Dans les ruelles et les différents espaces de la Médina propre à Houda Ajili, se dresse tout un monde en couleurs avec de célèbres personnages comme Claudia Cardinale, Amel Mathlouthi, Abou Al-Kacem Chebbi ou encore Lady Gaga, Nelson Mandela et Donald Trump, dans des oeuvres plastiques à travers un voyage inédit où chacun trimbale dans un univers multicolore qu’il ne connaît systématiquement pas.
Dans la confection de son œuvre, l’artiste est placée entre musique, drame, poésie, politique et droits humains pour donner à voir des figures aussi diverses et distinctes qu’à priori rien ne les rassemble. Sauf que pour une fois, la sensibilité et l’imagination de l’artiste-peintre les a réunis dans un espace qui ne leur appartient pas.
Lors du vernissage, vendredi, de son exposition personnelle intitulée “Il était une fois…à la Médina” qui se poursuivra du 17 novembre au 5 décembre à Dar al-Founoun au Belvédère, la jeune artiste voulait marquer le passage de chacun de ses modèles en évoquant un monde qui est le sien, la Médina de Tunis où elle est née et d’où elle s’est inspirée dans ce travail inédit. Des émotions, des peines et un désir de création se sont transformés en oeuvres joyeuses où la touche féminine de l’artiste redonne envie d’investir la Médina et ses coins habituels avec gaieté et audace.
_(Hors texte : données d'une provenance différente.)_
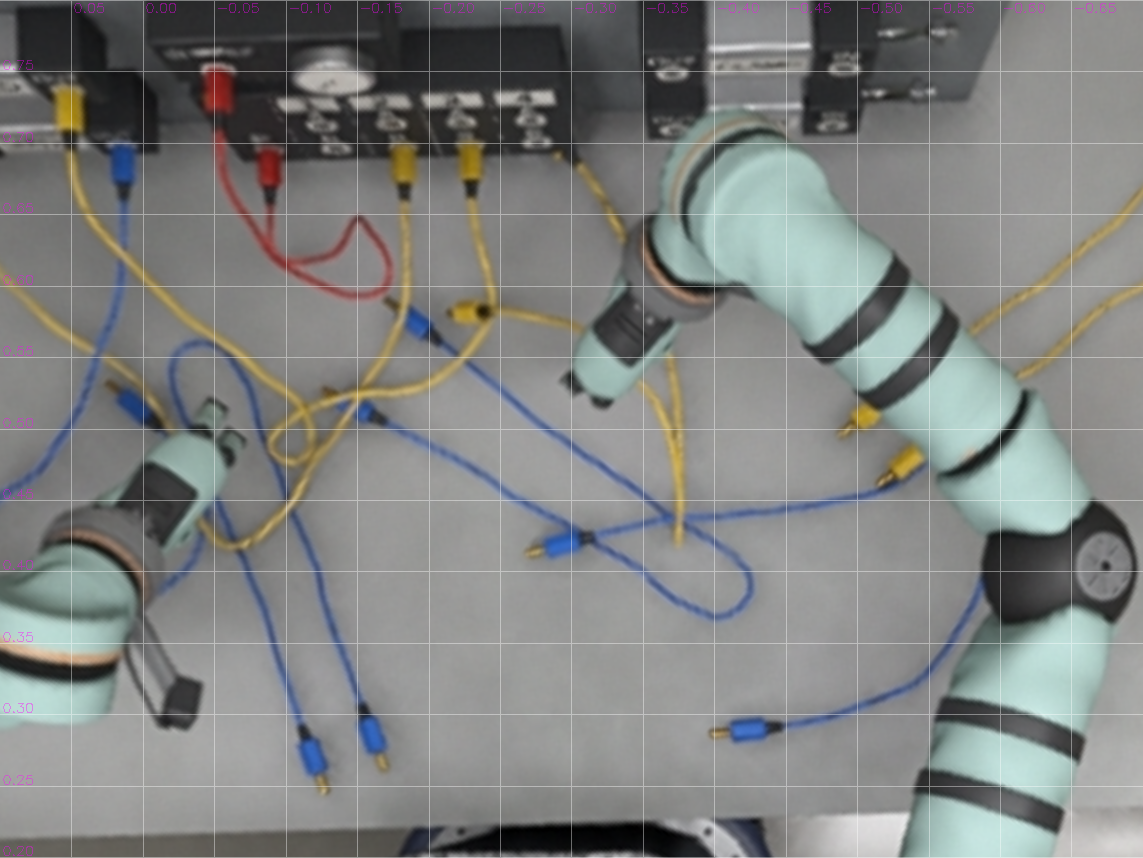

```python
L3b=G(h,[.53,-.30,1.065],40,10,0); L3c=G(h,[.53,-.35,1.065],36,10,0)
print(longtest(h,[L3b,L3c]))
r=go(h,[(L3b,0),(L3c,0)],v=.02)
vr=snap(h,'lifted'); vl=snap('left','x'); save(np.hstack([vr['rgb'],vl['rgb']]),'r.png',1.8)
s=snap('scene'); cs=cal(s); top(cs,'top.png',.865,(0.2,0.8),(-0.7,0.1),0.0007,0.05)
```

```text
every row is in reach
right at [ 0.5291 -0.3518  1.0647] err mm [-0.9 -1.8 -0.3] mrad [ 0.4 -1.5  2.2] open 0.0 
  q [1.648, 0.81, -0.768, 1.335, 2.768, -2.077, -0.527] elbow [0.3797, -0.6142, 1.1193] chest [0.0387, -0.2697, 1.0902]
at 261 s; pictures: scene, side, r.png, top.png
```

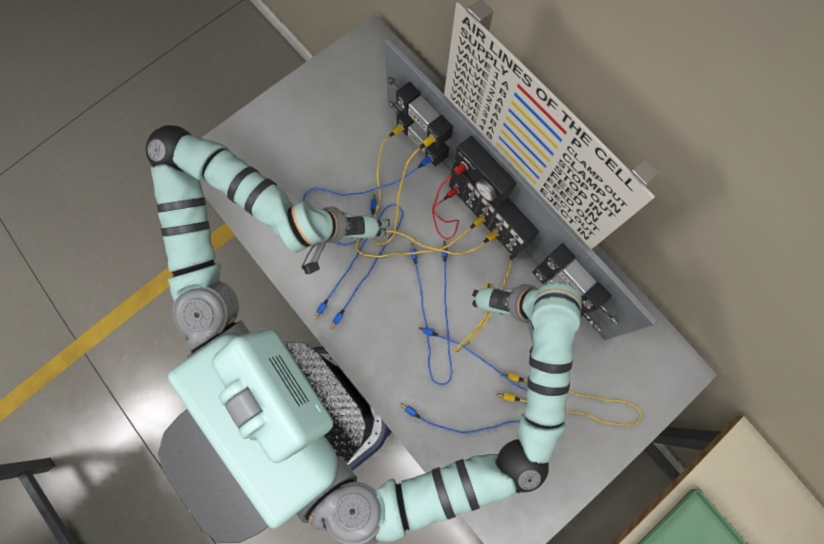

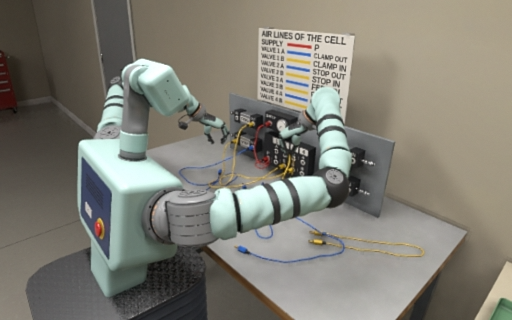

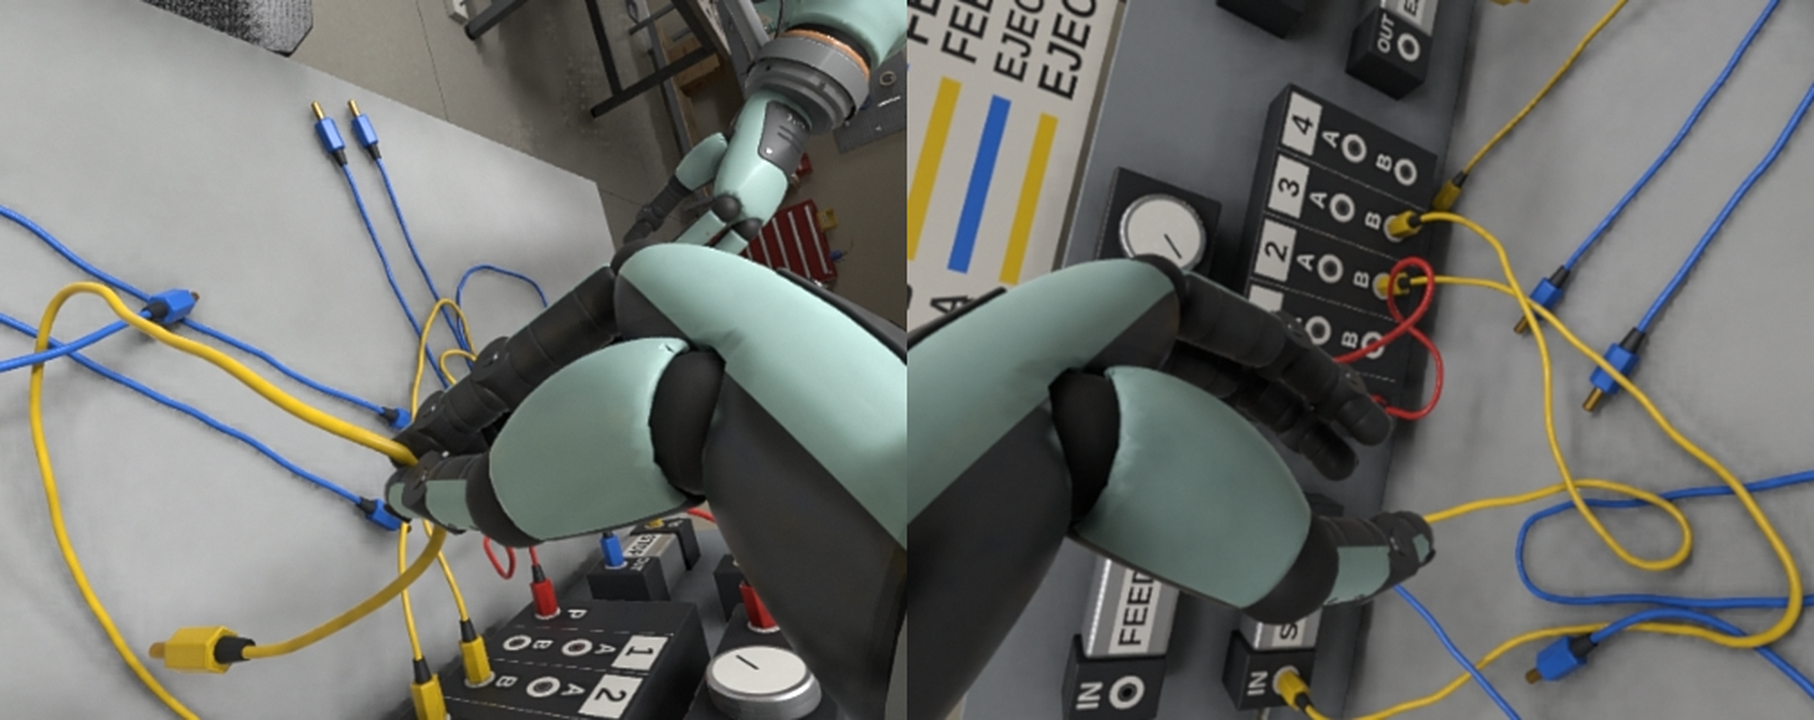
Sur le tableau au milieu de la galerie, Emel Mathlouthi, -voix emblématique de la révolution de 2011-, investit à nouveau la Médina de Tunis. Elle, qui un jour a permis à tout le monde de se perdre dans sa voix révoltée et pleine de douceur est réinventée autrement par la palette de l’artiste.
D’un univers totalement différent, Donald Trump figure d’une puissance mondiale et d’un capitalisme mondialisé est invité par Houda Ajili à prendre une Chicha dans sa médina désireuse de “jeter la lumière sur ce lieu qui est le notre”. Deux portraits de Nelson Mandela avec un fond en faïence tunisienne aux couleurs vives et contemporaines, renvoient en quelque sorte aux couleurs de l’Afrique et celles du drapeau et costumes de l’Afrique du Sud, pays de cette figure emblématique de la lutte anti-apartheid.
Ajili voulait prendre la relève avec un travail artistique “nouveau et contemporain qui cadre avec notre époque et notre actualité.” Il s’agit d’une vision féminine d’une artiste glorifiant “la paix et la vie” car pour elle l’une des vocations essentielles de l’artiste est celle de donner ce souffle de vie aux gens.
La vieille médina de Tunis ne lui est jamais étrange. C’est un thème qu’elle a déjà abordé dans une précédente exposition sur l’architecture et les portes de la Médina, avec les artistes Mourad Harbaoui, Hatem Gharbi et feu Nejib Belkhodja. En tant que native des lieux, l’artiste dit souvent avoir “eu pitié de la Médina et ses coins emblématiques”.
Son souci d’apporter une quelconque contribution, l’embarque dans une aventure artistique portant en elle cet héritage abordé par les générations précédentes des pionniers de l’Ecole de Tunis. L’influence chez l’artiste, du savoir faire artistique des anciens maîtres, a fait naître une série d’oeuvres dans ce projet où elle se voit “sortir des techniques” dont elle avait l’habitude d’utiliser. Elle a eu recours à des techniques mixtes entre impression sur toile, acrylique, intervention à l’huile, feutre et vernis, tout en partant de photos réglées sur photoshop.
Placer la Médina dans une nouvelle perspective artistique et une vocation colorée sortant de l’ordinaire, demeure la chose qui capte le plus chez cette artiste. Elle a cette tendance à inverser et transgresser la mémoire visuelle de ces portes en bleu et mur en blanc, qu’elle ose leur rajouter de la couleur là on mon pensait pas les voir.
Sur une période de plus d’un an, Ajili a usé de tout son imaginaire et de ses souvenirs d’enfance pour les incorporer dans une exposition ultra futuriste qui porte les traces du passé. D’ailleurs elle compte peindre de nouvelles toiles en vue d’exposer son projet dans une galerie plus spacieuse dit-elle et lui permettre plus de visibilité dans des manifestations régionale set internationales d’envergure, telle que la Biennale de Dakar.
Tel un créateur de mode qui pour son défilé va jusqu’au bout de ses idées et des goûts en couleurs et en coupes les plus extravagantes, Ajili a dressé un croquis de sa Médina pour donner vie à une oeuvre aux allures ultra-modernes d’un monde qui est effectivement le sien.